Harris Deposition: Objection Nos. 3-8 are OVERRULED.
Baker Deposition: Objection Nos. 9-10 are SUSTAINED.
County argues Chase has not complied with the Government Claims Act because it did not present an adequate claim to County before filing its cross-complaint. “[S]ubmission of a claim to a public entity pursuant to section 900 et seq. ‘is a condition precedent to a tort action and the failure to present the claim bars the action.’ [Citation.]” (Phillips v. Desert Hospital Dist. (1989) 49 Cal.3d 699, 708.) A plaintiff must comply with the Government Claims Act, which states, in part: “no suit for money or damages may be brought against a public entity on a cause of action for which a claim is required to be presented . . . until a written claim therefor has been presented to the public entity and has been acted upon by the board, or has been deemed to have been rejected by the board . . .” (Gov. Code, § 945.4.)
A claim for death or injury to person or personal property shall be presented not later than six months after the accrual of the cause of action. (Gov. Code, § 911.2, subd. (a).) The claim shall contain all of the following: (a) the name and post office address of the claimant; (b) the post office address to which the person presenting the claim desires notices to be sent; (c) the date, place and other circumstances of the occurrence or transaction which gave rise to the claim asserted; (d) a general description of the indebtedness, obligation, injury, damage or loss incurred so far as it may be known at the time of presentation of the claim; (e) the name or names of the public employee or employees causing the injury, damage, or loss, if known; (f) the amount claimed if totals less than ten thousand dollars ($10,000) as of the date of presentation of the claim, including the estimated amount of any prospective injury, damage, or loss, insofar as it may be known at the time of the presentation of the claim, together with the basis of computation of the amount claimed. (Gov.
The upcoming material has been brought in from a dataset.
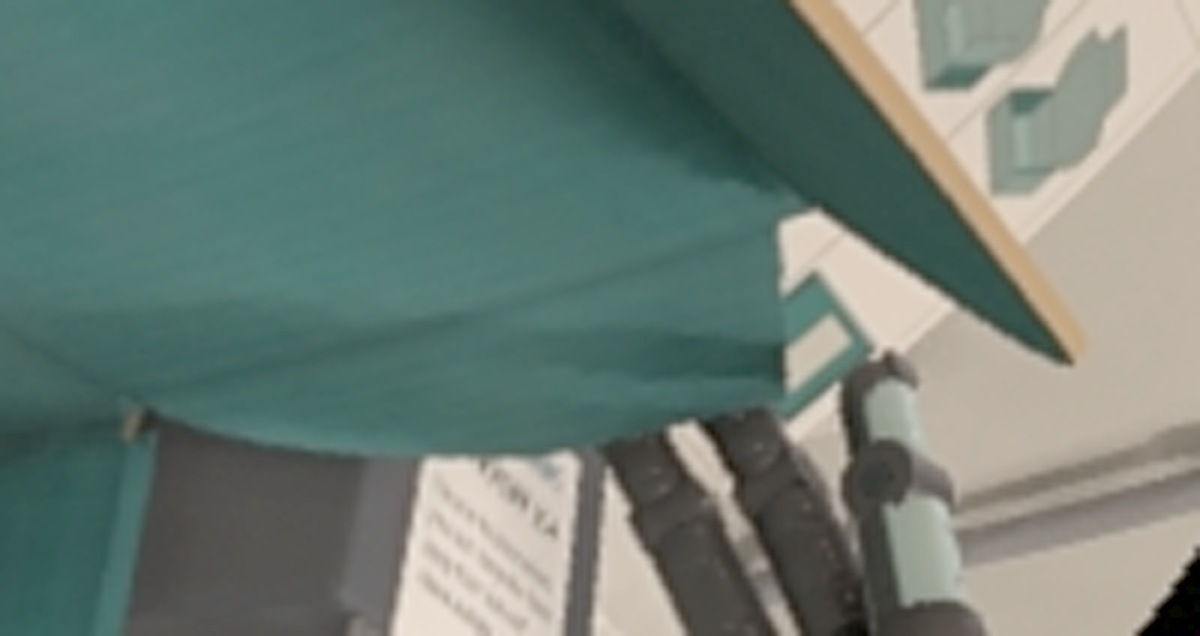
Code, § 910.)
County argues Chase’s claim does not state a theory that County is liable for indemnification and does not present sufficient information to enable the County to make an adequate investigation of the merits of the claim. Chase’s claim states: “Plaintiff Ramona Sanders, Los Angeles Superior Court case no. BC695527, alleges she tripped and fell in the parking garage at Los Angeles County, Dept. of Public Social Service facility located at 4860 W. San Fernando Road. Ms. Sanders fell on an object placed by the County of Los Angeles.” County argues the claim should have expressly stated that Chase and County had a lease that required County to indemnify Chase for Plaintiff’s claims.
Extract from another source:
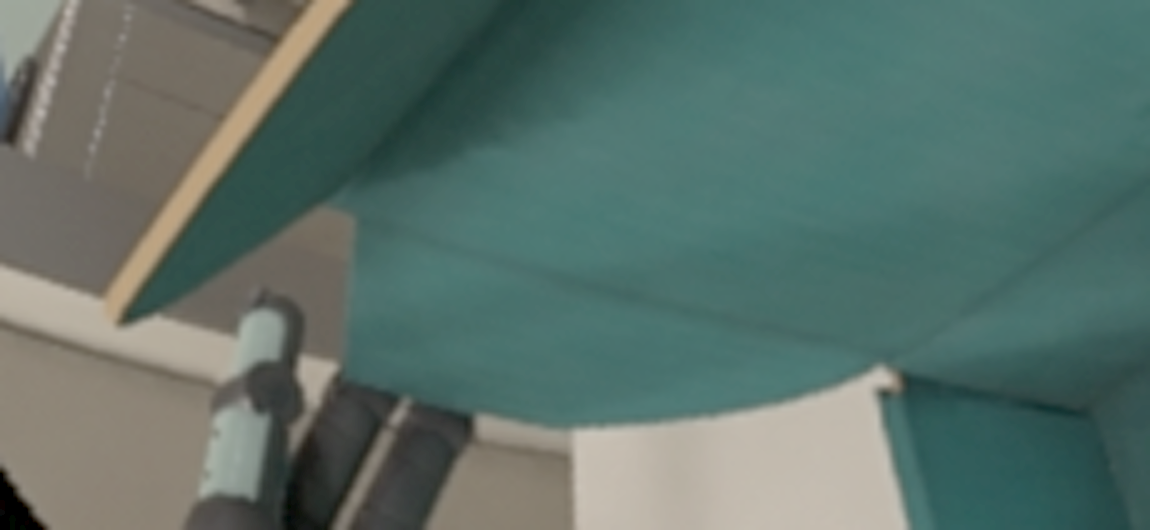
County has not established a prima facie case of non-compliance by Chase. By citing the specific case number of Plaintiff’s lawsuit, Chase indicated that Plaintiff (not Chase) had already filed a lawsuit for damages involving a trip and fall at a County facility. That information was sufficient to allow County to understand that Chase was not the plaintiff in that lawsuit, Chase had not tripped and fell, and Chase was not seeking to recover on a negligence theory. That information also was sufficient for County to discover that Chase was the defendant in the lawsuit and therefore was seeking recovery from County as a defendant, i.e., indemnification or a share in the fault. By giving the address of the facility, Chase provided information to allow the City to investigate the claim and discover the existence of the lease. Thus, the Court cannot determine as a matter of law that Chase’s claim did not state a theory of indemnification and was not in substantial compliance.
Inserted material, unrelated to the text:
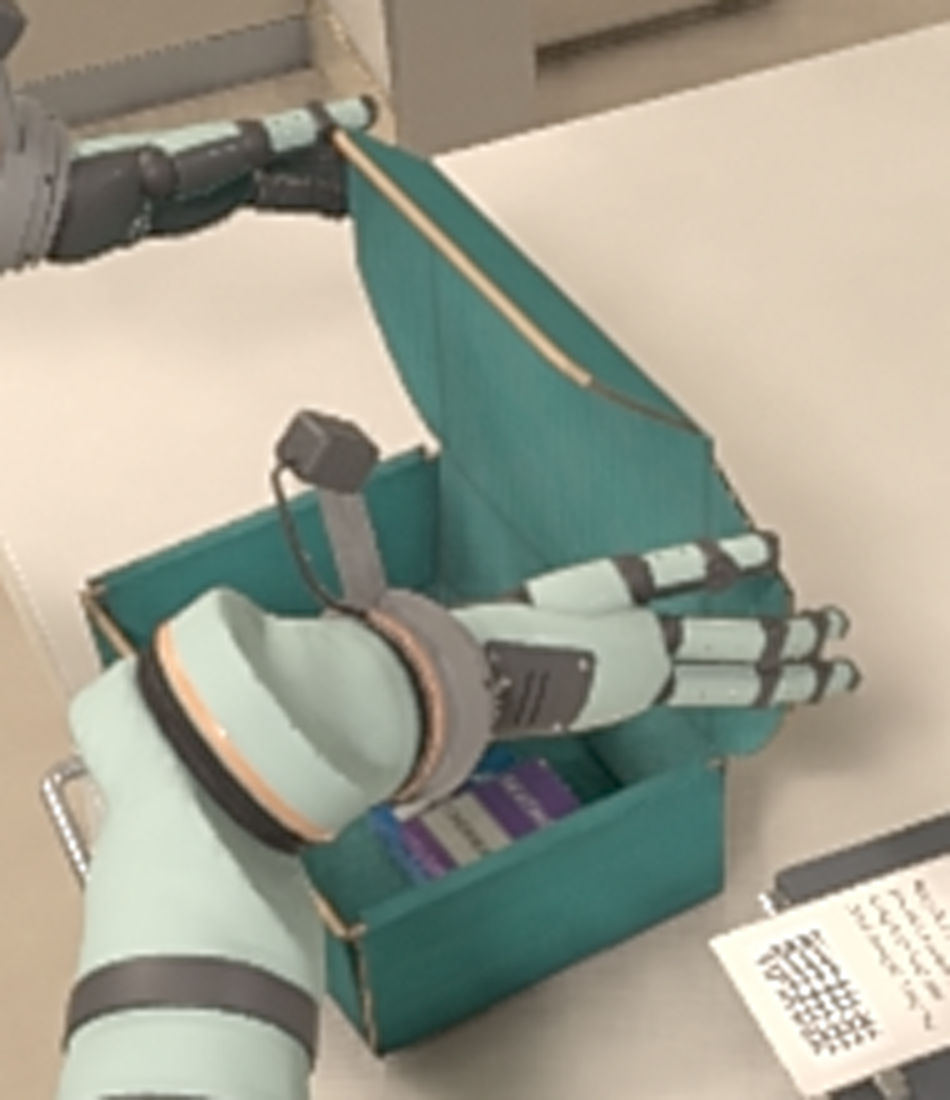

County also argues the lease imposes liability on County only for damages “resulting from the County’s activities on the Subject Property,” and Chase cannot show Plaintiff’s lawsuit arose out of County’s activities at the Property. County argues Plaintiff’s discovery responses state that no one knows who created the condition causing Plaintiff’s fall. However, Helen Harris, the property manager since at least 2016 (UMF 19), testified that she believed County was responsible for reconfiguring the parking lot and installing new delineators. In 2016, she had seen a permanent traffic delineator – a white delineator similar to the delineators on a freeway – at the location of the incident. At some point before the incident the delineator was removed, leaving the base on which Plaintiff allegedly tripped. (Harris Depo, pp. 86-89.) This testimony is sufficient to create a disputed fact about whether County created the condition of the base of the delineators on which Plaintiff allegedly tripped. It also creates a disputed fact whether County had notice of the condition – if it created the condition, it had notice of it.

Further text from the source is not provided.